The four of them left to carry on with Thanksgiving drank wine, Uncle Twitch proving to have an unexpected gift for spices and flame, as he first mulled it with cloves and cardamom seeds and cinnamon sticks. They sat about the living room and ignored the TV, pleasantly lethargic now that the worst of the psychodrama appeared to have been played out.

Nina moved across the room to sit on the couch as Sarah took the floor, so Nina could weave her hair into a curtain of long thin braids. Nina’s fingers were soft, warm, deft, the gentle tug and pull soothing. She could sleep like this, some echo of childhood surrender into the total security of two hands. Hoping only that Adrienne would not take it wrong; it was not that kind of surrender. She would store this tactile arousal until they got home, could get a fire lit — a fire would be divine — and she would make love with Adrienne for hours. Flushed and firm, their bodies would glow, and they would be flawless. Firelight smoothed over every blemish. Perhaps it was this magic luster, above even heat and light, that made fire such an object of primordial veneration.

Eyes too heavy to open, she groped to find Adrienne’s hand, held it while the sun died beyond the windows and the snow whispered cold promises.

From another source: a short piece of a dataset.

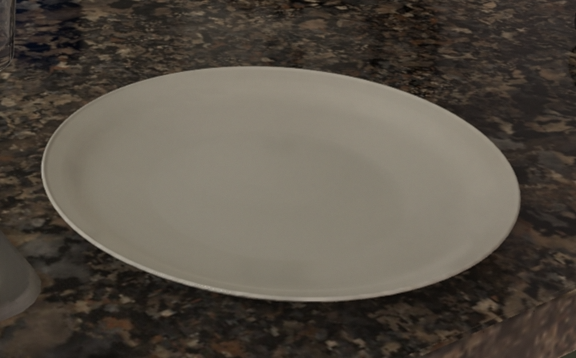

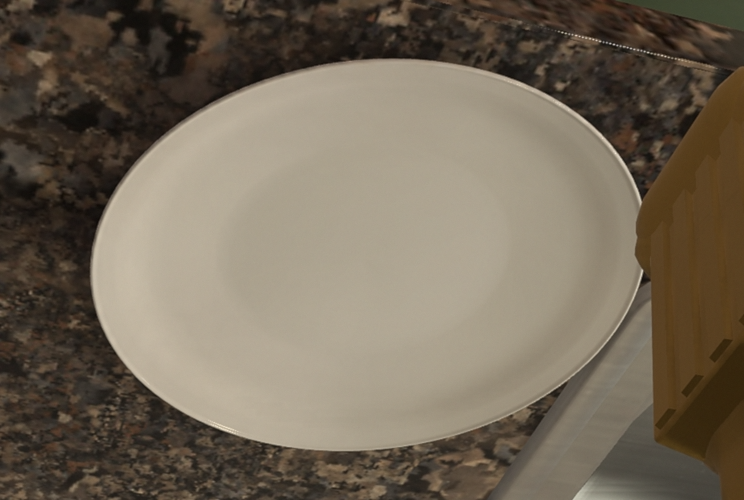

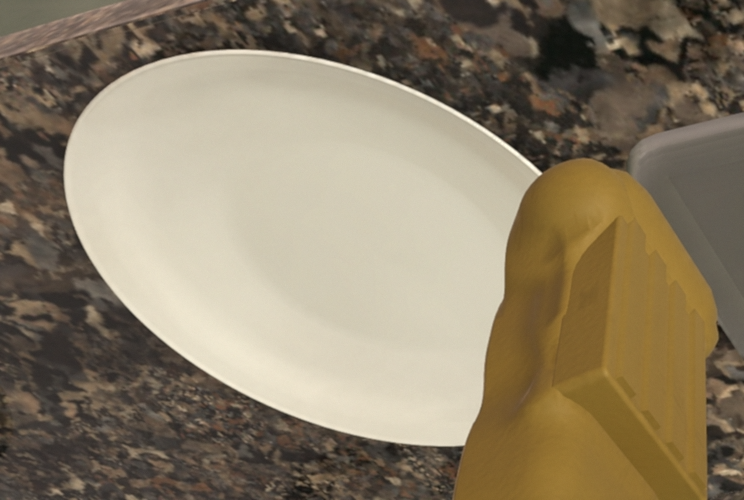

“I wish he’d been here today,” said Uncle Twitch, with a reflectiveness born of wine. “He should’ve been here.”

Adrienne stirred. “Clay?”

“Who else.”

And she smiled, a wistful little smile that Sarah saw upon opening her eyes.

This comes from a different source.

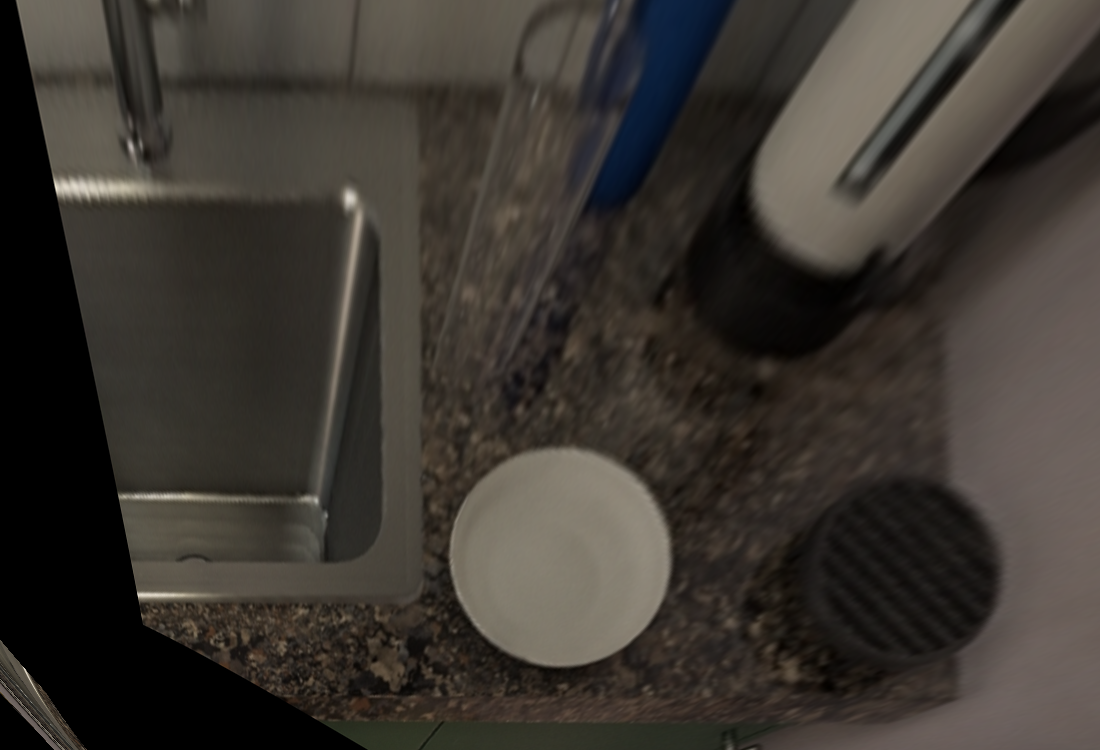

“I’ve been sitting here turning it over and over, what bothers me about everyone being so willing to concede defeat, Clay most of all, over that goddamned chromosome. You know what it is? It’s the superstition.” Adrienne drew knees toward chin, wrapped both arms around them. “We’ve haven’t really gotten over spilled salt and broken mirrors, just replaced them with stranger things we can’t explain. So we’re afraid of them. As long as the technology holds up, we’ll always have that shadow just on the other side of understanding.”

“And poor Clay had to find a big one inside himself,” Nina said.

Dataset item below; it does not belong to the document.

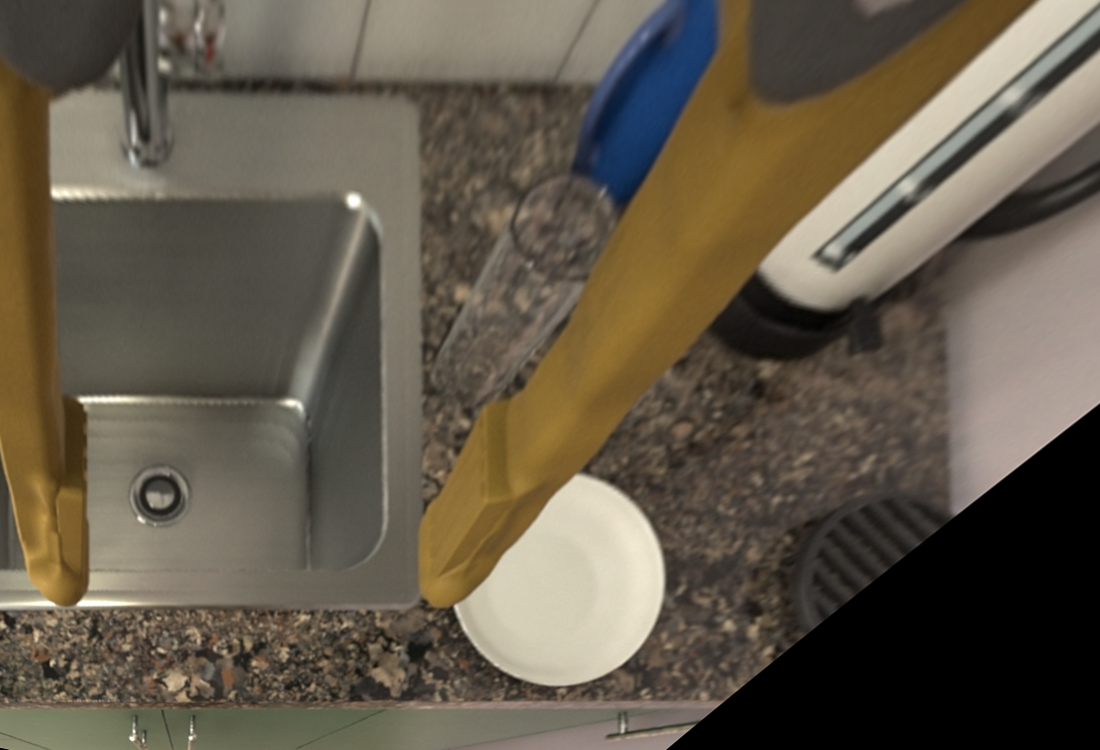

“He’ll deal with it,” said Twitch. “I don’t think we give him enough credit sometimes.” He held arms open wide as Nina, finished with Sarah’s hair, sank into his lap, and they held each other. “He deals with some of the most god-awful stuff but always comes out of it. I think we need him more than he needs us. I look at him sometimes, and think, well, if he can get through, I guess I can too.”

Nina nodded into his chest. “Graham needs him most.”

Sarah roused from her dreamy languor. “So the rest of you find him inspiring?”

“He’s still alive, isn’t he?”

Twitch nodded. “He reduces a lot of his life to fundamentals and doesn’t miss the frills. I envy the hell out of him for that.” His eyes seemed to pinch as he nuzzled distractedly into Nina’s hair, something eating at him: all the things he wanted for Nina and himself, perhaps, wanted and might never admit; all the things he wanted to give her and could never afford. “For a long time I had this romantic notion about poverty. For everything out there I looked at and knew I didn’t want any part of, it seemed that trying to live the impoverished artist’s life was the most honest thing I could do. That’s okay when you’re twenty-two, you can get away with it then. But thirty-one…?” Clinging to Nina. “It was just one more hollow icon, wasn’t it?”

Nina was stroking his beard, his ponytail. “You’ll find what you want to do, you’ll find it.” Trying to smile. She could be so brave, if only she had a cause. “We’ll find what we’re good at.”

Sarah hated herself for her first thought. No, no, you probably won’t, but I don’t think it’s your fault, it’s just that no one bothered teaching you how to recognize it when you see it.

They stayed for another hour, then went down to the street and scraped the snow from the car. Sarah stood in the chill, face tilted to the sky, until a nugget of sadness felt cleansed. And in the car Adrienne kissed her, told her she liked the braids, and said that all in all, this Thanksgiving had the edge over the last one she had been forced to spend with in-laws; so think about that.